I Shot Schlock! (7:34)
An archive interview with four time Emmy Award-winning cinematographer Robert E. Collins, who also has a small role as a bartender in a rather good scene involving a blind jazz pianist. He recalls how he landed the job, his first meeting with the young John Landis, the heat during the shoot (this comes up in the commentary as well), the roles played in the film by himself and his two young children, and the peculiarity of watching Landis direct whilst still dressed in his Schlock suit.
Promotional Material
In this category we have three trailers and four radio spots, almost all of which are variations on the same theme. The 1972 Theatrical Trailer (1:34) sounds like it was narrated by the reporter in the film and includes its opening list of movies (including, of course, See You Next Wednesday) to which Schlock can be compared. The 1979 Theatrical Trailer (1:38) is almost identical but with a couple of minor changes and the up-front textual proclamation that this is "from the director of Animal House." I find it hard to believe that the 1982 "Banana Monster" Theatrical Trailer (1:31) wasn't made as a joke, but if it's somehow for real then it was put together by idiots. What we have here is essentially the 1979 trailer but with every mention of the word "Schlock" replaced with the words "Banana Monster," but in a voice different enough to that of the narrator to highlight the fact that it has been badly spliced in. The 3D drawn "Schlock" title graphic has also been replaced with 2D "Banana Monster" one that must have taken a first year art student all of five minutes to cobble together. Three of the radio spots draw on the trailer soundtracks, whilst the fourth consists of a cheerful conversation between a father and his young son and ends with the title being sung like the product in a cereal commercial.

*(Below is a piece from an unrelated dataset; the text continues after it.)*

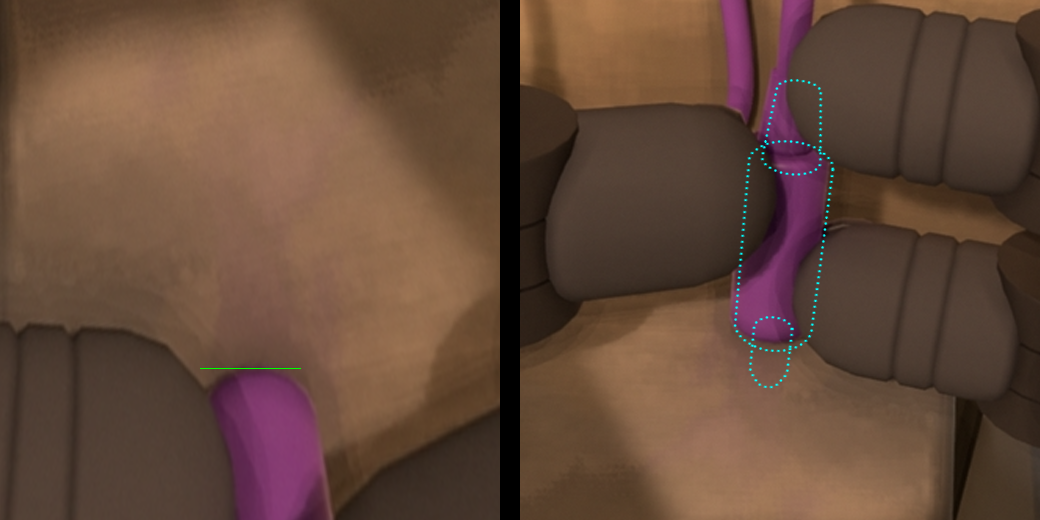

Also included with the first pressing only is an Illustrated Collector's Booklet featuring new writing on the film by Joe Bob Briggs, but once again this was not supplied for review.
Some still find Schlock hilarious from start to finish and if that includes you or you have a par ticlar fondness for home-brewed silly humour, then you'll have nothing but love for this disc, which boasts a sparkling transfer and some excellent special features. If, like me, you find yourself groaning as often as you quietly snigger, there's still enough inventively silly material here to keep the funny bone intermittently tickled. Tricky to recommend wholeheartedly, but as Kim Newman says of the film itself, it was made with love.